In the manner of an integral Mac-Pherson front axle architecture, it is the anti-roll bar 17 which, in this variant, "resumes" the longitudinal forces. The right part 18 of the anti-roll bar 17 extends parallel to the transverse blade 1. The anti-roll bar 17 terminates at each of its ends by a bent right portion 19 extending substantially at 45 ° towards the front of the vehicle.

The end portion 20 of the right bent portion 19 is fixed on the pivot support 4 by an elastic fastening means 21, for example a rubber hinge, and the right portion 18 of the anti-roll bar 17, located just before the part bent 19, is fixed on the support 6, near the second joint 10, by an elastic pivot connection 22, for example, a bearing made of rubber material. This variant makes it possible to lift a constraint on the dimensioning of the blade 1 which no longer ensures the entire anti-roll bar function of the train.

Thus, with the front axle according to the invention, the end BS of the blade 1, the support 6 and the effort recovery means 12 or 17 define substantially and respectively the three sides of a suspension triangle.

Claims

1. A vehicle front train, in particular a motor vehicle, supporting each of the steering wheels (11) of the vehicle via a wheel pivot support (4), said train comprising a suspension comprising a transverse blade (1). ) of composite material, fixed to the body (5) of the vehicle, and each end portion (2) is integrally connected to the wheel pivot support (4), characterized in that each end (BS) of the transverse blade ( 1) is suspended under the body (5) of the vehicle by a support (6) sandwiching the end (BS) of the blade (1) and, in that a means for taking up longitudinal forces when braking (12). 17) is disposed between the support (6) of the blade (1) and the wheel pivot support (4); the end (BS) of the blade (1), the support (6) and the force-taking means (12; 17) defining substantially and respectively the three sides of a suspension triangle.
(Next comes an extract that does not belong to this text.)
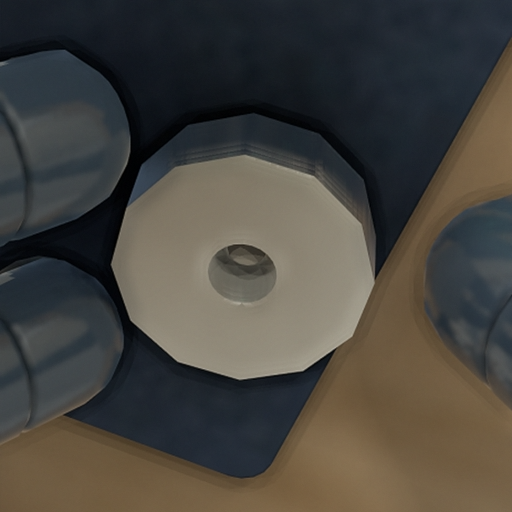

2. Front axle according to claim 1, characterized in that the support (6) is attached to the blade (1) and extends transversely to it in a direction substantially parallel to the longitudinal axis (X ') of the vehicle; first and second fastening means (7 and 8) being respectively disposed at both ends of the support (6) via first and second resilient hinges (9 and 10) for securing the support (6) to the body (5). ) of the vehicle ; the first articulation (9) being adjacent to the transverse blade (1).

3. Front axle according to claim 2, characterized in that the means of recovery of longitudinal forces braking is a straight rod

(12) whose ends are respectively fixed on the pivot support (4) via an elastic hinge (13), and on the second hinge (10) of the support (6).

4. Front axle according to claim 2, characterized in that the means for taking up the longitudinal forces during braking is the straight bent portion.

(19) an anti-roll bar (17) extending parallel to the blade transverse (1); the end part (20) of the straight bent part (19) of the anti-roll bar (17) being fixed on the wheel pivot support (4) by an elastic fixing means (21) and the end part of the right portion (18) of the anti-roll bar (17), not bent, being fixed on the support (6), near the second articulation (10), by an elastic pivot connection (22).

5. Front axle according to any one of claims 2 to 4, characterized in that the support (6) of the blade (1) is also used as a support for a steering rack (14); fastening means (16) of the rack (14) on the support (6) being arranged in the vicinity of the second articulation (10) of the support (6).

6. Front axle according to any one of the preceding claims, characterized in that each support (6) is disposed substantially between the end portion (2) of the blade (1) and the longitudinal axis (X ') of the vehicle.

7. Front axle according to one of the preceding claims, characterized in that the longitudinal axis of the blade (1) is substantially centered on the axis of the wheels (11).

8. Motor vehicle comprising a front axle according to any one of the preceding claims.